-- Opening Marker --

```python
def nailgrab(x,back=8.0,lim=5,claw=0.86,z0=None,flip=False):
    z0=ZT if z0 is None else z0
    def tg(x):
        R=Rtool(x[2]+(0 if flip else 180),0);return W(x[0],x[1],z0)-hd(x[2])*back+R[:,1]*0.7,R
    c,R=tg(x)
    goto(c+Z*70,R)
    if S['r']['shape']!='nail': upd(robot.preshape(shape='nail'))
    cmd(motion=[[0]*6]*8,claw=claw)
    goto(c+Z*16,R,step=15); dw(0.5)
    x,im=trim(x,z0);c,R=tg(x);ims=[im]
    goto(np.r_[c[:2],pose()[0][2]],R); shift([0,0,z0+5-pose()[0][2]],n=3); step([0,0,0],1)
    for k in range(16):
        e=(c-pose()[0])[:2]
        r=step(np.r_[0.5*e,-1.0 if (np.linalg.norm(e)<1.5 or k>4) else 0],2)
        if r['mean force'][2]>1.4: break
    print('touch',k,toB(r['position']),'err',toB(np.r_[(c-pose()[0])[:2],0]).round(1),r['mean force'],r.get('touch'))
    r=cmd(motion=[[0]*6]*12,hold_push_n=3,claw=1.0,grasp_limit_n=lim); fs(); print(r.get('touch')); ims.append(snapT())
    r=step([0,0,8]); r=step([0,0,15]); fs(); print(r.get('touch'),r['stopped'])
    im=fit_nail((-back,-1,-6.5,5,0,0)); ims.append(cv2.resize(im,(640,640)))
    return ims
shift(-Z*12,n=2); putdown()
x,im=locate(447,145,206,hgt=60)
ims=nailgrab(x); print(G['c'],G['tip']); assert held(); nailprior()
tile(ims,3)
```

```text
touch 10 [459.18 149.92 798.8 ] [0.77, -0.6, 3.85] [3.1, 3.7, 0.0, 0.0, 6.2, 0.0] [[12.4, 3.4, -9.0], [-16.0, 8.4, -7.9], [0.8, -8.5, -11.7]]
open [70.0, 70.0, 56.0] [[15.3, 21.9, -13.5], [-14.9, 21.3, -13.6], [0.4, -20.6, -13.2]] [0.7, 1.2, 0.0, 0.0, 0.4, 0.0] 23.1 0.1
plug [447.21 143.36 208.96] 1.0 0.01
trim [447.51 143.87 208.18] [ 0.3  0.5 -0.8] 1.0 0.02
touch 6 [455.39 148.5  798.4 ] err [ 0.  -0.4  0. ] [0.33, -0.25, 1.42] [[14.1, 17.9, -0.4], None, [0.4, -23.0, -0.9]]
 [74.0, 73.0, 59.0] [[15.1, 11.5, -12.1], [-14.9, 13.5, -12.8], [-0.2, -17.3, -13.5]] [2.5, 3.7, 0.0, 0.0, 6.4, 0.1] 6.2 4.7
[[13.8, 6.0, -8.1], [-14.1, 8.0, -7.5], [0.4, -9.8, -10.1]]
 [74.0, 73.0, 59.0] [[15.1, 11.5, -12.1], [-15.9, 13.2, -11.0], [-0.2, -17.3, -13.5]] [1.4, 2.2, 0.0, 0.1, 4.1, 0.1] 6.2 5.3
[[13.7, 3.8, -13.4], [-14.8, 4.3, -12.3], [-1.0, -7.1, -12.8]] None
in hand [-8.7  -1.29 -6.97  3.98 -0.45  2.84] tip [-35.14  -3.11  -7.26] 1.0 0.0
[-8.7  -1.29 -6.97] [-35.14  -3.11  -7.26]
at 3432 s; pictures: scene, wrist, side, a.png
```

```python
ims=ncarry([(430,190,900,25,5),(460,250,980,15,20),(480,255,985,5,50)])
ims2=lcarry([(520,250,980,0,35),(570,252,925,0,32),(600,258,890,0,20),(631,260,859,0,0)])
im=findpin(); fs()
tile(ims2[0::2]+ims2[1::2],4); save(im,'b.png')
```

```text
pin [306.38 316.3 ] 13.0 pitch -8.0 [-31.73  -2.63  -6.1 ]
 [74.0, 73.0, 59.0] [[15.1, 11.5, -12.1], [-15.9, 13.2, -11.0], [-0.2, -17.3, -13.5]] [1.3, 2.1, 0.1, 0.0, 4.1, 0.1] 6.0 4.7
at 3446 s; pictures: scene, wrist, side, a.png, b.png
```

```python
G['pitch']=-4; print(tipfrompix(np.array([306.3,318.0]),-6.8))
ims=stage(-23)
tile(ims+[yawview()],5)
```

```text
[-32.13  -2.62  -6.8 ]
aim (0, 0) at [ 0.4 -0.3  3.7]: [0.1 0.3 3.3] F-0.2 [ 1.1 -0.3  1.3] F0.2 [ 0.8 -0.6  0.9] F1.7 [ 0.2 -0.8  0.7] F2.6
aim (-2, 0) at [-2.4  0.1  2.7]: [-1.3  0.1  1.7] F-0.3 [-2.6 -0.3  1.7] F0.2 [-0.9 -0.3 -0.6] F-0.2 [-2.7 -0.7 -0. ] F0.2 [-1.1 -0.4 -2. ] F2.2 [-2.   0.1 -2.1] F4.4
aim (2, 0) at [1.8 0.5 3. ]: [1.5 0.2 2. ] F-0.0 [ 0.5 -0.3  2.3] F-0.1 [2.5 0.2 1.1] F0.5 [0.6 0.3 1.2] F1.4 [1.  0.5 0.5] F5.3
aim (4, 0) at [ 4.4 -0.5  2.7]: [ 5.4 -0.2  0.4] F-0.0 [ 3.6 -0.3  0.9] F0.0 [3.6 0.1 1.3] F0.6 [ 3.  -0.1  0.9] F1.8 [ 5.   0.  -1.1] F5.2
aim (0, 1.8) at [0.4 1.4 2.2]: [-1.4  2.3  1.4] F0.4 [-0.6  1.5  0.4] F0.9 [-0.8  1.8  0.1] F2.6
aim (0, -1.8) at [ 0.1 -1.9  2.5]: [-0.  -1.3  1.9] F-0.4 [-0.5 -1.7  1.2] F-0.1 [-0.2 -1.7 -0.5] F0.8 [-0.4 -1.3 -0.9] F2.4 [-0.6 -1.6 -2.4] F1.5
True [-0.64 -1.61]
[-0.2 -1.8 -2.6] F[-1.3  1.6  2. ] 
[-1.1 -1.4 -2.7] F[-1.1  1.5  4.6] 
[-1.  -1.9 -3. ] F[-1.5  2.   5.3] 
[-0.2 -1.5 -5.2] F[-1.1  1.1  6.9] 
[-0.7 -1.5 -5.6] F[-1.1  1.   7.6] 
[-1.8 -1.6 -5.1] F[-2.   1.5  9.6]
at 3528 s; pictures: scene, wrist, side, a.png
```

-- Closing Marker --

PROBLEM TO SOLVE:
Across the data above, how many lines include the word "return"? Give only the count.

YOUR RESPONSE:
2